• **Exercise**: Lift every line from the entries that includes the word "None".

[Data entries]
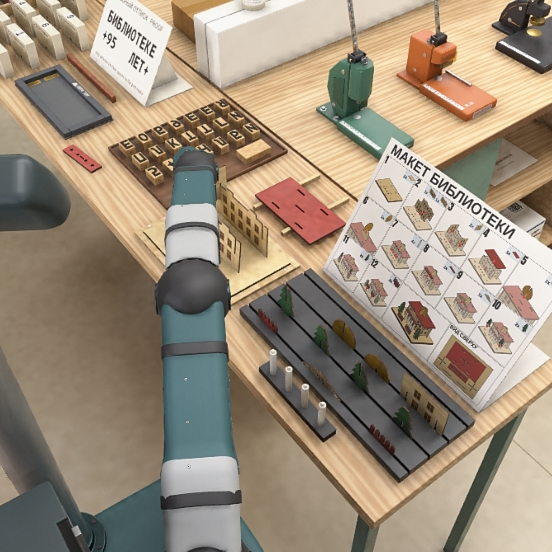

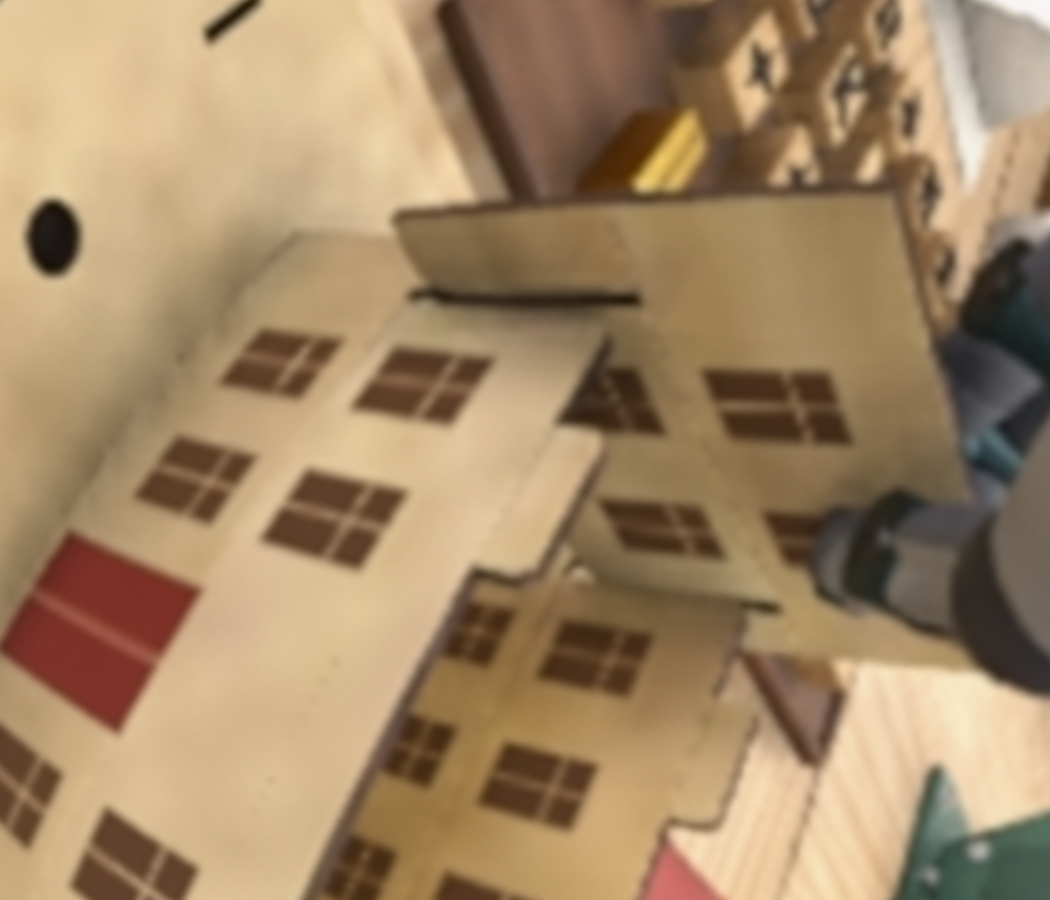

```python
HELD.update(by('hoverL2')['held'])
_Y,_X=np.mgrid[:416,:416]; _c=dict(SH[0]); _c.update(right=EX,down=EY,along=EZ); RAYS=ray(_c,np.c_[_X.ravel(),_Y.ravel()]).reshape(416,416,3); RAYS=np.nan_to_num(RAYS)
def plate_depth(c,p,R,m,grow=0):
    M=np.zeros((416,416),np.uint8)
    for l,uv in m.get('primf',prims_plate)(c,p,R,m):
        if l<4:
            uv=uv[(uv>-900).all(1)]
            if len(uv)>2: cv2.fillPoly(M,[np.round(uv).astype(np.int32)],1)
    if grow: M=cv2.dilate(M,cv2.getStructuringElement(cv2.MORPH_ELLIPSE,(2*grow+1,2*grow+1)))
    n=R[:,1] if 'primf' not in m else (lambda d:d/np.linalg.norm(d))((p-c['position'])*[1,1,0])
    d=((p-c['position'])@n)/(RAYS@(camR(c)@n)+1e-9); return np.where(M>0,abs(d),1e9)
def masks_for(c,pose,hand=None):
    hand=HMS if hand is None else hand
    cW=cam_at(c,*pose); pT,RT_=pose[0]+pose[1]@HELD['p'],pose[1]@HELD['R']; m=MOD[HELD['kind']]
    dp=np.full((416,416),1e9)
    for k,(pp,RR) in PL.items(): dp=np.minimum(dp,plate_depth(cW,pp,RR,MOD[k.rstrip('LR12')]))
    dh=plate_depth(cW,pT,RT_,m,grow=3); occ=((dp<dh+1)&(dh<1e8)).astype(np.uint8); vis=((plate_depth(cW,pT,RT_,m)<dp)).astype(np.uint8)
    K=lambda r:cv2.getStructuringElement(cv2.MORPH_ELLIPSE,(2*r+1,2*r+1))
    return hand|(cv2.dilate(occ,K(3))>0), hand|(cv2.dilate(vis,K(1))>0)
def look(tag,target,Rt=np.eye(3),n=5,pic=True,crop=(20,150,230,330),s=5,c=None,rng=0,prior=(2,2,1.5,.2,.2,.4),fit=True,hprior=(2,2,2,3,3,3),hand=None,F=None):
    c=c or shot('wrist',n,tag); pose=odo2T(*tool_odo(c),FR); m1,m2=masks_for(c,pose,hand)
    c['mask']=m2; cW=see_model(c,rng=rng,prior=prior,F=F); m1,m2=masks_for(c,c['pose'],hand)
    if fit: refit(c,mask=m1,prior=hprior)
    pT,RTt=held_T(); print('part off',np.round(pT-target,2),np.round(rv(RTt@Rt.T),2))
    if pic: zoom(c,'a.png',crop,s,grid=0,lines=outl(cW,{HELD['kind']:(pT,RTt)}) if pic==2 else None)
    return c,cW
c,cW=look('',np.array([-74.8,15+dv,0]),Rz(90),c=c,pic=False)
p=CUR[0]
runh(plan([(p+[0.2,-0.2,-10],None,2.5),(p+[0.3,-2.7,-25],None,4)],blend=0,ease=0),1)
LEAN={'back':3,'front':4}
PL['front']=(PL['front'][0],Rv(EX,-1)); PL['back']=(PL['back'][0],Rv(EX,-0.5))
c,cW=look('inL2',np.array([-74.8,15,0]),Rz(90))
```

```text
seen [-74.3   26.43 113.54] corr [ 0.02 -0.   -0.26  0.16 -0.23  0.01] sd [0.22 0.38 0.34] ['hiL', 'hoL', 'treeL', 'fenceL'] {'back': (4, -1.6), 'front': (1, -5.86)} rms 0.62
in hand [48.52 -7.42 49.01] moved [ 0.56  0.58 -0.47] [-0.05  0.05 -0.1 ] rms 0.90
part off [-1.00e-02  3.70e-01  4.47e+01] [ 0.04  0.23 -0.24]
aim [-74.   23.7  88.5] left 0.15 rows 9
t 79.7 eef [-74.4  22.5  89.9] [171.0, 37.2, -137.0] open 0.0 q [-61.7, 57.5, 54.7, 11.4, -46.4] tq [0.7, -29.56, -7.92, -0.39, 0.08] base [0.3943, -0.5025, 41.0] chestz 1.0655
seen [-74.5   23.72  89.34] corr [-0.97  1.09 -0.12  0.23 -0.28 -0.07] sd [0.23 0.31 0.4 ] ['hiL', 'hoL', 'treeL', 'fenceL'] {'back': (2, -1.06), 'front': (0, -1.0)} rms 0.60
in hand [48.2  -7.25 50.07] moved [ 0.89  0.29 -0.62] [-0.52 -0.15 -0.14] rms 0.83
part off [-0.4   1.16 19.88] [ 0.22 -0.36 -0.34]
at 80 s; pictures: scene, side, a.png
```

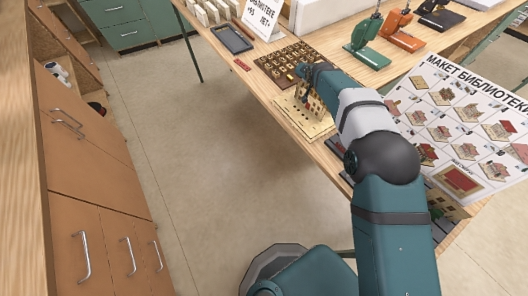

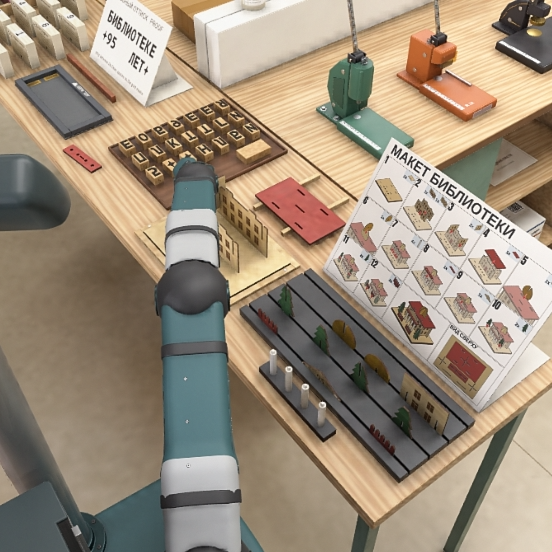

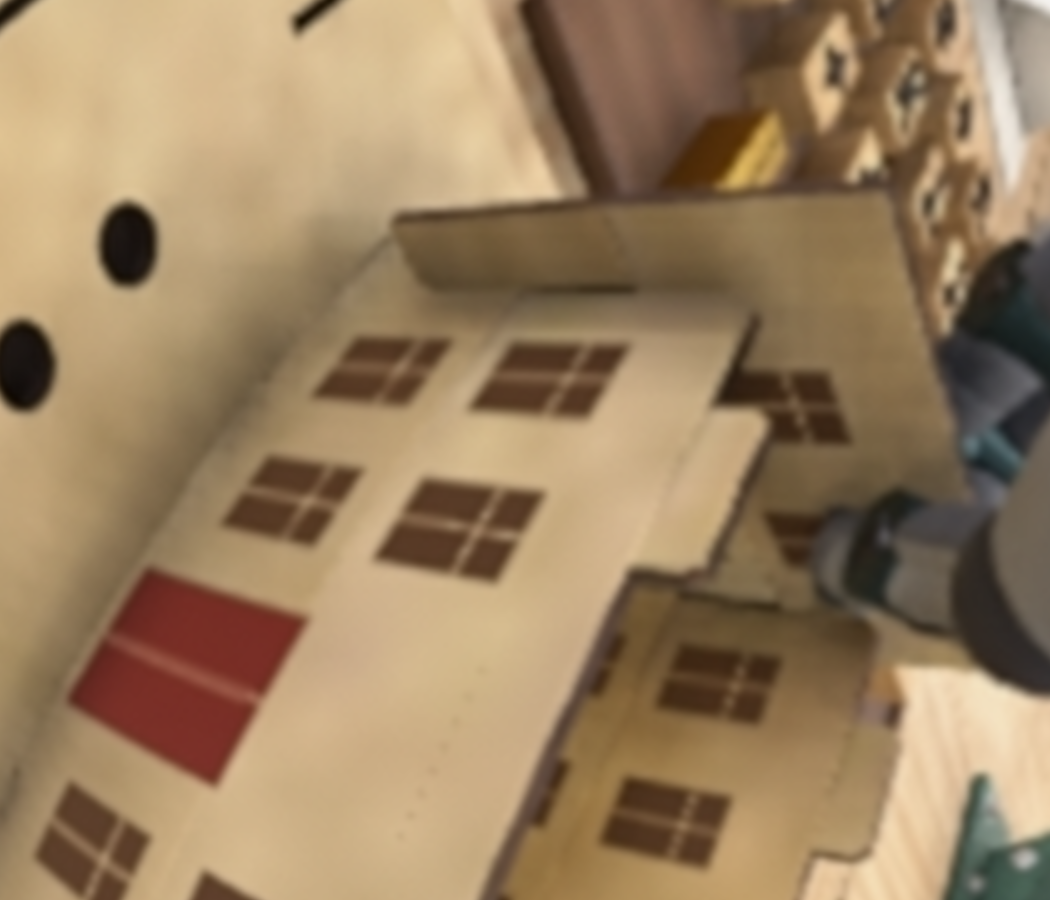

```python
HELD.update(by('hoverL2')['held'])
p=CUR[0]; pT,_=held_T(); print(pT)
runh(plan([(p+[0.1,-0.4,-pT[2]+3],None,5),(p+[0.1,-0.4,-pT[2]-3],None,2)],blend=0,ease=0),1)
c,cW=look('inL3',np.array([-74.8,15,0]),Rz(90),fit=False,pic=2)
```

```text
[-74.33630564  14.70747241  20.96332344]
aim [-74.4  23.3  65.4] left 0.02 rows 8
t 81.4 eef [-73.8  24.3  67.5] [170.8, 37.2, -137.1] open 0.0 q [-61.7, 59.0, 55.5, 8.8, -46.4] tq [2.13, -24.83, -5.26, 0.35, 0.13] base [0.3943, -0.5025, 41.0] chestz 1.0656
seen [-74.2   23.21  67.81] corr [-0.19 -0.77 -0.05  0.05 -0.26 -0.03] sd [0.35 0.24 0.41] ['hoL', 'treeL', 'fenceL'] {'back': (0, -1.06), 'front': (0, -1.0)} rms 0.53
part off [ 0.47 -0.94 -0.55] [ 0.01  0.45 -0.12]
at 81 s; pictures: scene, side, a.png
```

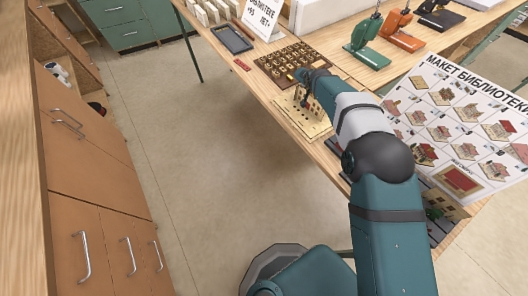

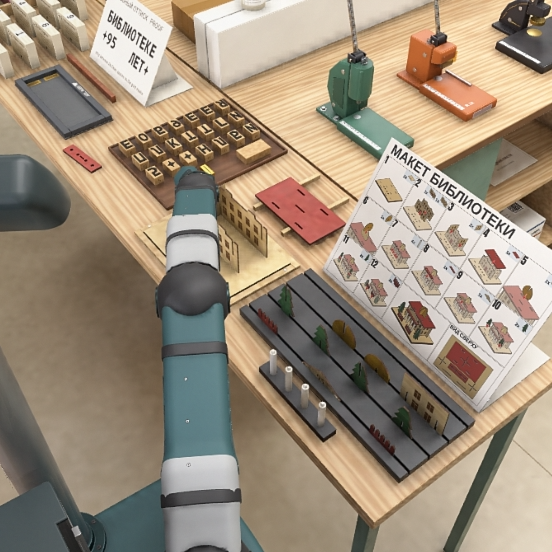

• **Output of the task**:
def masks_for(c,pose,hand=None):
    hand=HMS if hand is None else hand
def look(tag,target,Rt=np.eye(3),n=5,pic=True,crop=(20,150,230,330),s=5,c=None,rng=0,prior=(2,2,1.5,.2,.2,.4),fit=True,hprior=(2,2,2,3,3,3),hand=None,F=None):
    if pic: zoom(c,'a.png',crop,s,grid=0,lines=outl(cW,{HELD['kind']:(pT,RTt)}) if pic==2 else None)
runh(plan([(p+[0.2,-0.2,-10],None,2.5),(p+[0.3,-2.7,-25],None,4)],blend=0,ease=0),1)
runh(plan([(p+[0.1,-0.4,-pT[2]+3],None,5),(p+[0.1,-0.4,-pT[2]-3],None,2)],blend=0,ease=0),1)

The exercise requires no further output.